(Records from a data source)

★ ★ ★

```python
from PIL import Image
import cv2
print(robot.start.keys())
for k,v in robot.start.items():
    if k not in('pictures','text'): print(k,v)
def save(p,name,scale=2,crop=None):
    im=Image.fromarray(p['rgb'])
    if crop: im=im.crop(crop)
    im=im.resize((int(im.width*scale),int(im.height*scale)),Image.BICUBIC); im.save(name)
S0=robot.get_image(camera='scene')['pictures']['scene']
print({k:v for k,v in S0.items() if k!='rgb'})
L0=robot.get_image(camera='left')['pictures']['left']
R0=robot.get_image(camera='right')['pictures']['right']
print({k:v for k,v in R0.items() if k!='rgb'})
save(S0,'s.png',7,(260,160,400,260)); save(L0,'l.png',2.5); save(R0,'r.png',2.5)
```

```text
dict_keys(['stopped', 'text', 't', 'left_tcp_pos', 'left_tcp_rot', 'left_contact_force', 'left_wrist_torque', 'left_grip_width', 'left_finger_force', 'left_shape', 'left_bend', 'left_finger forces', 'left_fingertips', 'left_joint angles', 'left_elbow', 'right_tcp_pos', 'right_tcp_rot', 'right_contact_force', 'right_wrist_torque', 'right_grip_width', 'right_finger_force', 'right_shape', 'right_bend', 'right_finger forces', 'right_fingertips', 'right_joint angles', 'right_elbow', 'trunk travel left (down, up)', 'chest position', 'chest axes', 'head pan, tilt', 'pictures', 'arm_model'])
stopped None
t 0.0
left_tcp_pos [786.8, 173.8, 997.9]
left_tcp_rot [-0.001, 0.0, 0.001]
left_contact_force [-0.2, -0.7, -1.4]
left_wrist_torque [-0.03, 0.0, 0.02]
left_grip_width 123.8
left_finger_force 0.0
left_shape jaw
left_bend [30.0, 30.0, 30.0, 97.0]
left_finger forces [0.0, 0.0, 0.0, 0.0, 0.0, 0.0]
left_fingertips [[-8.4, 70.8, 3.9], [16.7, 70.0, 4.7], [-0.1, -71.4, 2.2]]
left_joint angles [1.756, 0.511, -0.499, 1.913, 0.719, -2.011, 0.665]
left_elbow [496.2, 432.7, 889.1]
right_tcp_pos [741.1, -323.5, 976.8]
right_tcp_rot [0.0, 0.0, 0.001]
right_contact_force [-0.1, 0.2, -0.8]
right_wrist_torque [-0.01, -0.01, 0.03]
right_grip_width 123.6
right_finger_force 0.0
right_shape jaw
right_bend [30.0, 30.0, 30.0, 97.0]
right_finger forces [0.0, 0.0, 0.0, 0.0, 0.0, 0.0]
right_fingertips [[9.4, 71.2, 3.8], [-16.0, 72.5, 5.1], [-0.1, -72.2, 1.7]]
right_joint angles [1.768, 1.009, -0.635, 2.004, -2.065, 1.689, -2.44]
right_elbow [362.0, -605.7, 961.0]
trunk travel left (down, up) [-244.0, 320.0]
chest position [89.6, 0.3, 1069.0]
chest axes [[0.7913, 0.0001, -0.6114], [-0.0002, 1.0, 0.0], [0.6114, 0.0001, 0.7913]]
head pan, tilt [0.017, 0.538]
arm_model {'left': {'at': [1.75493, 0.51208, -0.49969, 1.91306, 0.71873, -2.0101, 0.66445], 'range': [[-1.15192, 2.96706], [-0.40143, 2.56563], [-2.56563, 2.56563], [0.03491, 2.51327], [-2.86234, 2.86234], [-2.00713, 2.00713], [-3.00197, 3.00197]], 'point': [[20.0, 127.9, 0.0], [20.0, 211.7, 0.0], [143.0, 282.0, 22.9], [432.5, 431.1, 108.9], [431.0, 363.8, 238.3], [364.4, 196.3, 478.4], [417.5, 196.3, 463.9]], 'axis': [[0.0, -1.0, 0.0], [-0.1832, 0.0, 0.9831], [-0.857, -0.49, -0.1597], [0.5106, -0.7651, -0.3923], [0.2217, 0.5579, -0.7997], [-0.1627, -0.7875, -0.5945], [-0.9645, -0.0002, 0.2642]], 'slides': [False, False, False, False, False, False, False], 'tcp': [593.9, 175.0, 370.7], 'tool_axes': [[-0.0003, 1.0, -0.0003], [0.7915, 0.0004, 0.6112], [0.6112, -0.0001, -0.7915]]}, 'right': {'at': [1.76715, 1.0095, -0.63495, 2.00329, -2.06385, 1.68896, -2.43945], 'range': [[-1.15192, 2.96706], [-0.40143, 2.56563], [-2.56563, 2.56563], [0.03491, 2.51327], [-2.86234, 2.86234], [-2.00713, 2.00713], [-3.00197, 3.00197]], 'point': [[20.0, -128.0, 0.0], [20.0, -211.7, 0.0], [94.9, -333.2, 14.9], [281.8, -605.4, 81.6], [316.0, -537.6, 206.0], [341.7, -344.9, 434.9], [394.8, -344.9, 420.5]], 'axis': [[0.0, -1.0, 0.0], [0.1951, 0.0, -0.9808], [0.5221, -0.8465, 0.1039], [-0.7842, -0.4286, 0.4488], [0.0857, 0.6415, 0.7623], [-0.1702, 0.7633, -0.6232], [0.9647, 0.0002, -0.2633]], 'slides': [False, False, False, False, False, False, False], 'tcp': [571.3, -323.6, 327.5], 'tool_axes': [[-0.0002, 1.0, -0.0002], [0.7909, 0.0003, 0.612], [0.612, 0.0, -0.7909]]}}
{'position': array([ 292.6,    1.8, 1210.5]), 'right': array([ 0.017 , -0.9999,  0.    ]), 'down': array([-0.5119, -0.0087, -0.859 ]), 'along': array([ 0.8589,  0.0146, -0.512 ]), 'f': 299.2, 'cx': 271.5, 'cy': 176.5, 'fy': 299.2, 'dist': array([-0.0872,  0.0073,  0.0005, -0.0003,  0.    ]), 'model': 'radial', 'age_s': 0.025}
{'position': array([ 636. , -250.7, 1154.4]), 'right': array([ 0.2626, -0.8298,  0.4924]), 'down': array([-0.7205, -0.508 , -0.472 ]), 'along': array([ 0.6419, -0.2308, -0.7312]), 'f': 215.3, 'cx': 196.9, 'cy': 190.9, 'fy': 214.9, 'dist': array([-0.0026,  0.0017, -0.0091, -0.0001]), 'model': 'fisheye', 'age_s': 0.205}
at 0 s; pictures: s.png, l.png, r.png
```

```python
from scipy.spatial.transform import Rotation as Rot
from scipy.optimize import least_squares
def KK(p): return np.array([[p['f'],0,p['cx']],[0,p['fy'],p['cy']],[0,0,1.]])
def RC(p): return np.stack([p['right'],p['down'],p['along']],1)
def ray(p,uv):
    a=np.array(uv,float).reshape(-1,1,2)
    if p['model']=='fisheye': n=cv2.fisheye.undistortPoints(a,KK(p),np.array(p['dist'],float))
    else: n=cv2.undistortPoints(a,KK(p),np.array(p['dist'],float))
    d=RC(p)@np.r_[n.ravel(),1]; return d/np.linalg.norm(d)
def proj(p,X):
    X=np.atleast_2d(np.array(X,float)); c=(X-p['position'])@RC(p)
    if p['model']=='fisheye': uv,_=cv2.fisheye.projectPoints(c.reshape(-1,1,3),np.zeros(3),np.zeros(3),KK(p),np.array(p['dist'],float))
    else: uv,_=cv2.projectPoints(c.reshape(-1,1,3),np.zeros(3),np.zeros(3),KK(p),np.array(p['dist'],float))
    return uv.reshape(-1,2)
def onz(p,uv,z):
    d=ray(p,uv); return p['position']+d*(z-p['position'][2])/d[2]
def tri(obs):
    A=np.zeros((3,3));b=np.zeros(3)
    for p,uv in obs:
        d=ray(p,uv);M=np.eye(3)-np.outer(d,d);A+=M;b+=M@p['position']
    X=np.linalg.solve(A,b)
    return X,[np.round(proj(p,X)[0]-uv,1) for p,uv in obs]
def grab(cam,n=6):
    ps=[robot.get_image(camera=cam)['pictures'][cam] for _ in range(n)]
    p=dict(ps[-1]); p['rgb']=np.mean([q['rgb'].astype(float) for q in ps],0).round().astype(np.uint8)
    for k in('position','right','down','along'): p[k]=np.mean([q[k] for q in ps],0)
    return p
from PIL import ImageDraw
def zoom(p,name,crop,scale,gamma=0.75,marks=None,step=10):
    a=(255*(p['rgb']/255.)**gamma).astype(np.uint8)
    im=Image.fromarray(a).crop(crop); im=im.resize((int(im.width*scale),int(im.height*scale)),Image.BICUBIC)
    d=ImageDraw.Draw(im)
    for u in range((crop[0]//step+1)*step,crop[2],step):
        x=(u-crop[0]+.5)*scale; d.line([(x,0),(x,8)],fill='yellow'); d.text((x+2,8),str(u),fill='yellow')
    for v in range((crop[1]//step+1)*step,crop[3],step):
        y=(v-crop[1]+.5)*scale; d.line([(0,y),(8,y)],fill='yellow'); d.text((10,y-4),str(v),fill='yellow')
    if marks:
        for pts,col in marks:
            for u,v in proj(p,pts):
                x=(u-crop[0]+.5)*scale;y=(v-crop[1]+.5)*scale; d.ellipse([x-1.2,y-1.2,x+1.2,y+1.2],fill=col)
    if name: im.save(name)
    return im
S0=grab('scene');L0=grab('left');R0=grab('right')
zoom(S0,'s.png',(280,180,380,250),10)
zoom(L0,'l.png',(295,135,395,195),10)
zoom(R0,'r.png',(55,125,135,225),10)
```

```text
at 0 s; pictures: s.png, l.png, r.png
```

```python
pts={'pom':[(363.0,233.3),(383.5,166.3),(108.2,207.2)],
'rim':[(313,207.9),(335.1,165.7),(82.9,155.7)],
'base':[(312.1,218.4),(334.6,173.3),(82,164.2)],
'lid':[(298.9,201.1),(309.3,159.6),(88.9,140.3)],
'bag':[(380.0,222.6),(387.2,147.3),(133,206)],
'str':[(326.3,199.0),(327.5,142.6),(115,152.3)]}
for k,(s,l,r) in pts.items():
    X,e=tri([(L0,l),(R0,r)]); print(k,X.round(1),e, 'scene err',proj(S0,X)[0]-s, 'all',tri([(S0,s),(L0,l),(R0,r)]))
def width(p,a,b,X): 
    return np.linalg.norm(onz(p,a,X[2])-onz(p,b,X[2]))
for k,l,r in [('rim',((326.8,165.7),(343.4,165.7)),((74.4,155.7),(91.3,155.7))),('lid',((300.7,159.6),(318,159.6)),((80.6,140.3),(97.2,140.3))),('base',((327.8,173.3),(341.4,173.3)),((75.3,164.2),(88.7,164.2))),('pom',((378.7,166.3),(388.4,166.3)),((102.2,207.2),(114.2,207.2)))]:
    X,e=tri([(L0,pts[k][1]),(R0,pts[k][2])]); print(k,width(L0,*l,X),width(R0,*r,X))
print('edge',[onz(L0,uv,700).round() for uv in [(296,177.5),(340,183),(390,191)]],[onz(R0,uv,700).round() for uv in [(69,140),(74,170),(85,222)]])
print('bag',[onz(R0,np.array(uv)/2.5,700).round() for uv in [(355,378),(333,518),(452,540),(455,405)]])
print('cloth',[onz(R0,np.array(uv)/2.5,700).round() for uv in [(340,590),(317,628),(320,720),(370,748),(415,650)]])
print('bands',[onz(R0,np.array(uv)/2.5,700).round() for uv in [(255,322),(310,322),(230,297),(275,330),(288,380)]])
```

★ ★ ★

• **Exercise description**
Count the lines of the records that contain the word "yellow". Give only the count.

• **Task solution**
2